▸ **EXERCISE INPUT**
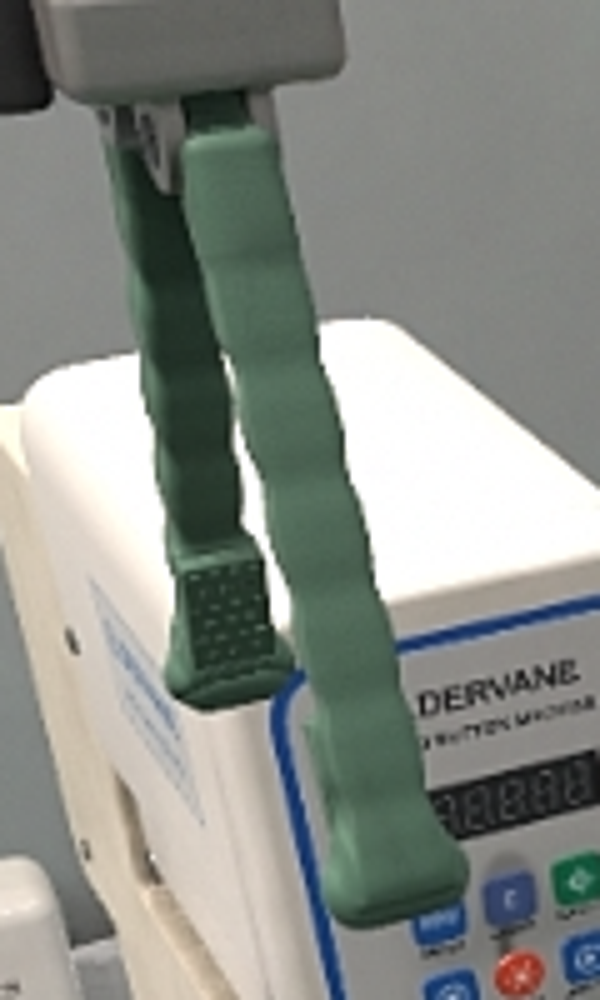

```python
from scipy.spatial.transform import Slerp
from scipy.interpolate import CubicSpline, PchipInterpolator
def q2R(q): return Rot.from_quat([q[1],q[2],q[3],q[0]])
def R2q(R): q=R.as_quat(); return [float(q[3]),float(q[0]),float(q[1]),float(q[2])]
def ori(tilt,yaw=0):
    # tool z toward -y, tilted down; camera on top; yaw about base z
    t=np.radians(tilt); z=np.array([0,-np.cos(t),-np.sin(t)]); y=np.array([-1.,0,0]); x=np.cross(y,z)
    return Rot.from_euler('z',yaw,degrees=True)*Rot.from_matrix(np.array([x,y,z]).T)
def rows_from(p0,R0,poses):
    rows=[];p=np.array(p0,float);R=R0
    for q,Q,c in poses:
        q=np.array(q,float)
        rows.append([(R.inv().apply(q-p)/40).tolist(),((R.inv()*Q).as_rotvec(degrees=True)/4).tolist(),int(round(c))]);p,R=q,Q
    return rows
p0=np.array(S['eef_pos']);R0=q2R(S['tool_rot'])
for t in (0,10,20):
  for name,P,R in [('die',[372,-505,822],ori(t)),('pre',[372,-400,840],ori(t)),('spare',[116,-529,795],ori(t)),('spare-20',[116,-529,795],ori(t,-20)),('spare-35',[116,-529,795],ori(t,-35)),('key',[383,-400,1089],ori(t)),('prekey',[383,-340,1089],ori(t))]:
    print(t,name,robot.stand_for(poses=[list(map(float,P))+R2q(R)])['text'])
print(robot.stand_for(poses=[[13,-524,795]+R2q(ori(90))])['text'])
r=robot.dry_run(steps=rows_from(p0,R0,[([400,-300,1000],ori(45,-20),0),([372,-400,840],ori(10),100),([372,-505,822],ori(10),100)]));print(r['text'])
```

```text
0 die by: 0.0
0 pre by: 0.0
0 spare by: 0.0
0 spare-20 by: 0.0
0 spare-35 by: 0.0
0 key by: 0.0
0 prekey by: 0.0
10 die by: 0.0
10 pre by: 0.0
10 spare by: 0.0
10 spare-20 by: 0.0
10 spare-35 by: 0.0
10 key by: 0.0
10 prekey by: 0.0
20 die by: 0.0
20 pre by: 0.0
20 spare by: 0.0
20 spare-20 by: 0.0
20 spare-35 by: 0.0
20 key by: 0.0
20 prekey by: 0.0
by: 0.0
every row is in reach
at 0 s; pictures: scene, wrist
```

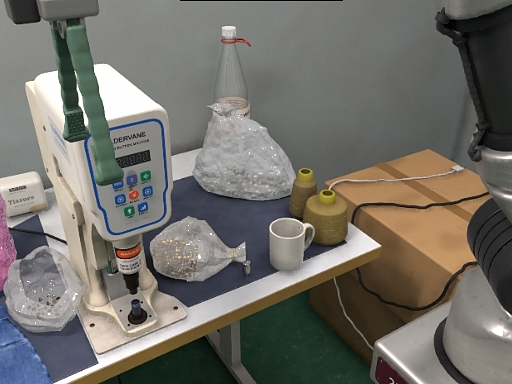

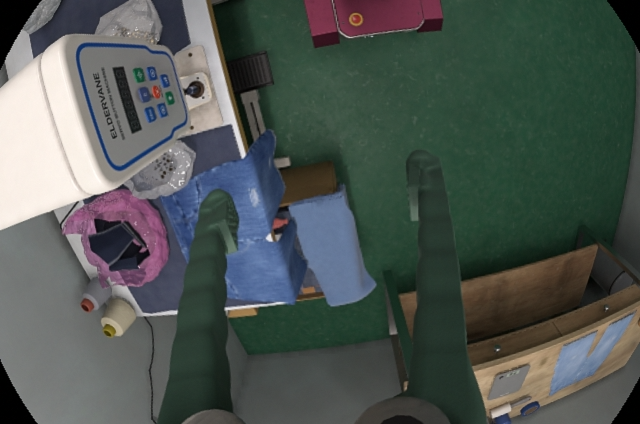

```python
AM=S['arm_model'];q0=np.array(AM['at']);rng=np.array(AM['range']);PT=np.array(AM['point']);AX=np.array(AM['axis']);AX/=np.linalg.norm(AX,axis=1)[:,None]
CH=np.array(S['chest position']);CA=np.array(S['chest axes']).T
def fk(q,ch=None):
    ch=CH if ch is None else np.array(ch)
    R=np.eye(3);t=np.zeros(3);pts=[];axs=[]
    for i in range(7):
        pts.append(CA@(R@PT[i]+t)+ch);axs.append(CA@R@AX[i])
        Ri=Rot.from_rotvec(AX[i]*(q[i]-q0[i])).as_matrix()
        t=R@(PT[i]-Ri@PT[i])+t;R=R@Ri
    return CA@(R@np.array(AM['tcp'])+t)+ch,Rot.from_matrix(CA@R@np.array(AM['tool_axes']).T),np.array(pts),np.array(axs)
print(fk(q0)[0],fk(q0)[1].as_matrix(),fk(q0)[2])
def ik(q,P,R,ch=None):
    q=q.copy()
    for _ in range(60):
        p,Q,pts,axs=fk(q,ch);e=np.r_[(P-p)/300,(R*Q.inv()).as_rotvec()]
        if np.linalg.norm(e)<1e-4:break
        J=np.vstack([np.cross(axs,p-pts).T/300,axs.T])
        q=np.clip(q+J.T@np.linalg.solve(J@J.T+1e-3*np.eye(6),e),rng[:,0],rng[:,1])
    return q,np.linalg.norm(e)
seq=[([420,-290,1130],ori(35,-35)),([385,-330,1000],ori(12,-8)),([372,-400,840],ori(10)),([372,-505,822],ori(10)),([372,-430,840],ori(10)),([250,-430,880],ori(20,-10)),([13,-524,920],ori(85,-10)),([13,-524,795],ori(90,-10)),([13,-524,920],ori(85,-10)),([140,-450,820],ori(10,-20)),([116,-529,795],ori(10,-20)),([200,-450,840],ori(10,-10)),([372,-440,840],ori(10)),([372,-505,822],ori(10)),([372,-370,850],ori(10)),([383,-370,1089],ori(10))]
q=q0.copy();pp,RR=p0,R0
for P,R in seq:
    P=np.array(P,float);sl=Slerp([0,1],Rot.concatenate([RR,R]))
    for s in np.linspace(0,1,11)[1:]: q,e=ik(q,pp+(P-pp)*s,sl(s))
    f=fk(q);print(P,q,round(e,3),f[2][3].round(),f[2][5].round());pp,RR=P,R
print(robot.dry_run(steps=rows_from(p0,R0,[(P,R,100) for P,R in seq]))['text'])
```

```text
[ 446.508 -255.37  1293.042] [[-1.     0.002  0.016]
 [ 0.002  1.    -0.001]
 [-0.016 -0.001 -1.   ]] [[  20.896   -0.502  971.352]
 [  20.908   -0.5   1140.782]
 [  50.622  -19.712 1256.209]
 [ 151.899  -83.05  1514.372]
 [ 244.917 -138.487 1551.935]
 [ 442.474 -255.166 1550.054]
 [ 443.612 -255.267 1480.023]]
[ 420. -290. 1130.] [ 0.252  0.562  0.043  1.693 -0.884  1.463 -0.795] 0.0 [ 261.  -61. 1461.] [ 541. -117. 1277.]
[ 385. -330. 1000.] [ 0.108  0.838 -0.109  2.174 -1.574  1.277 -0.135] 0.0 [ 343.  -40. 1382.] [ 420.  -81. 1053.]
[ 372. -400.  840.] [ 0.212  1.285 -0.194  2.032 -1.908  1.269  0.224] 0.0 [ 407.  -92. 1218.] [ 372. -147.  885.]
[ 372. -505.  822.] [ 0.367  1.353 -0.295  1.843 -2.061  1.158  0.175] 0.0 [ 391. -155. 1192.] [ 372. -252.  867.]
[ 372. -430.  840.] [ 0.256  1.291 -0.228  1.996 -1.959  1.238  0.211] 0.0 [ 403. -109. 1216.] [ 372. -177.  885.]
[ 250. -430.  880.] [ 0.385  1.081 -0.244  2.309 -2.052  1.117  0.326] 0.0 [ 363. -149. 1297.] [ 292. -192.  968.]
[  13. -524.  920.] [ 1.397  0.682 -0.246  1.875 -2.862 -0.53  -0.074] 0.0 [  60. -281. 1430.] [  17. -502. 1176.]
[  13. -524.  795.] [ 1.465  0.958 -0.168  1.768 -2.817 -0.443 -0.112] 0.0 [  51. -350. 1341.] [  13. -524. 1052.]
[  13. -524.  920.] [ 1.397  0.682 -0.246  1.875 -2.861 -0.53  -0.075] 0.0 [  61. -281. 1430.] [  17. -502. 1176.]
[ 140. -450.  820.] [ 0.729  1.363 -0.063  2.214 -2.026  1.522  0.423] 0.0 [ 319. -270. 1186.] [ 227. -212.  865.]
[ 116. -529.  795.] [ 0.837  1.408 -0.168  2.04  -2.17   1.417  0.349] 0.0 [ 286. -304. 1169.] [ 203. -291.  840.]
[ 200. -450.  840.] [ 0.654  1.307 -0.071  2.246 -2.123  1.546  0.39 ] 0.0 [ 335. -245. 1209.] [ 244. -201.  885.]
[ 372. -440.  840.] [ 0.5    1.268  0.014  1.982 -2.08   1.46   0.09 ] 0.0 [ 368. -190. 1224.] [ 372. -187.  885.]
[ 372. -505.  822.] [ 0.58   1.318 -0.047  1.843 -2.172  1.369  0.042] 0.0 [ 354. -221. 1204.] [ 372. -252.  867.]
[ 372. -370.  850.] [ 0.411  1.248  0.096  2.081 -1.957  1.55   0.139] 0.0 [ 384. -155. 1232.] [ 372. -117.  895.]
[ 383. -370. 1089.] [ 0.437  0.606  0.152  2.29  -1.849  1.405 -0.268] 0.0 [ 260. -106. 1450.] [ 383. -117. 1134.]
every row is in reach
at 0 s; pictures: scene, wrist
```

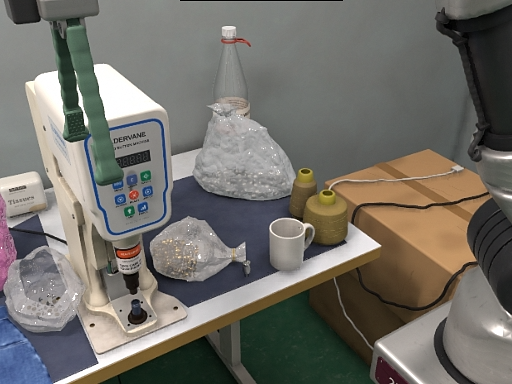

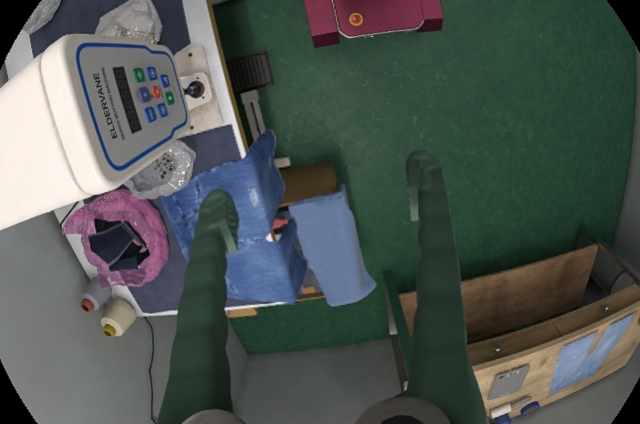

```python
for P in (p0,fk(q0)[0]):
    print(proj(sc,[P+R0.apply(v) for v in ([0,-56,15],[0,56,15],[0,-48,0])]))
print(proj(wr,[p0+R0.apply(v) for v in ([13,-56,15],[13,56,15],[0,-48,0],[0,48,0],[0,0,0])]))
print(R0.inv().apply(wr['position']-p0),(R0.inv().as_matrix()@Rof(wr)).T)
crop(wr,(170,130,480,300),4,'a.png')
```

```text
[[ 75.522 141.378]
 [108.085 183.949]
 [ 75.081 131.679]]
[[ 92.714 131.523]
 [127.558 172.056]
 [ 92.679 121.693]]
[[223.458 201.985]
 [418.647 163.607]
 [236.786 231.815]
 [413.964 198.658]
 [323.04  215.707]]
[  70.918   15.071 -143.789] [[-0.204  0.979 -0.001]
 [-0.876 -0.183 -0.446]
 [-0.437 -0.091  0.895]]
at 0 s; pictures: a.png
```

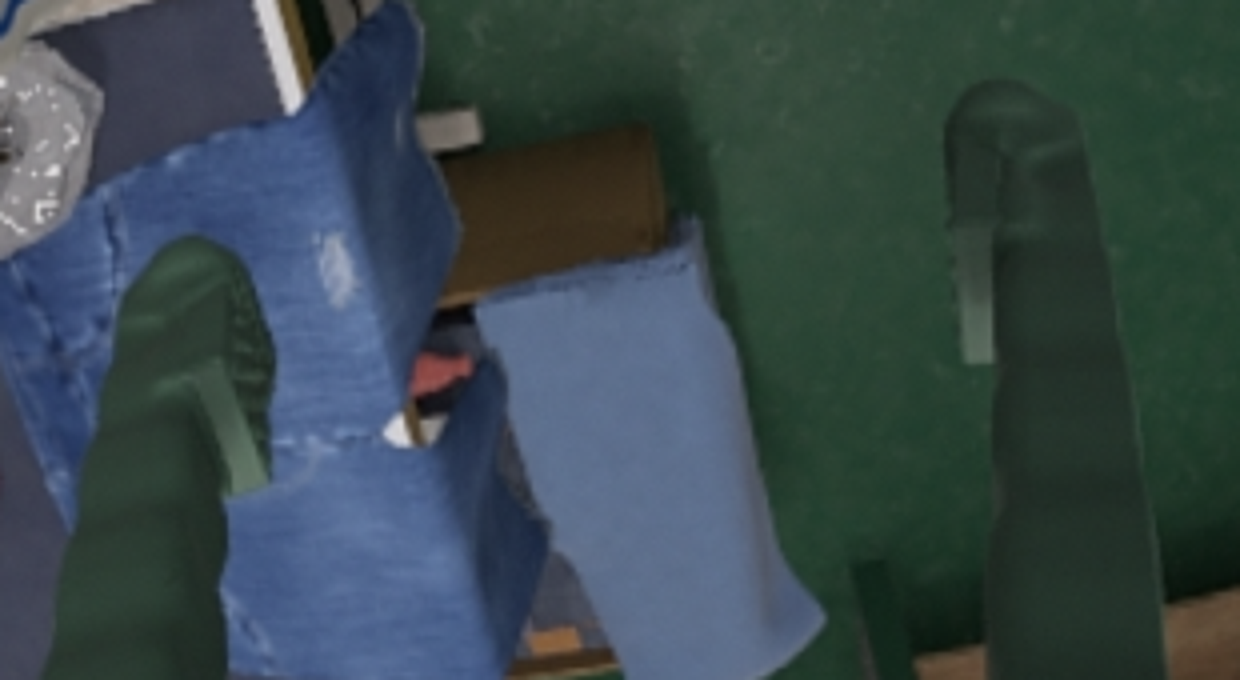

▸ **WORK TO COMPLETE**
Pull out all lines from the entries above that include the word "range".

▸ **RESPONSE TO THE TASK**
AM=S['arm_model'];q0=np.array(AM['at']);rng=np.array(AM['range']);PT=np.array(AM['point']);AX=np.array(AM['axis']);AX/=np.linalg.norm(AX,axis=1)[:,None]
    for i in range(7):
    for _ in range(60):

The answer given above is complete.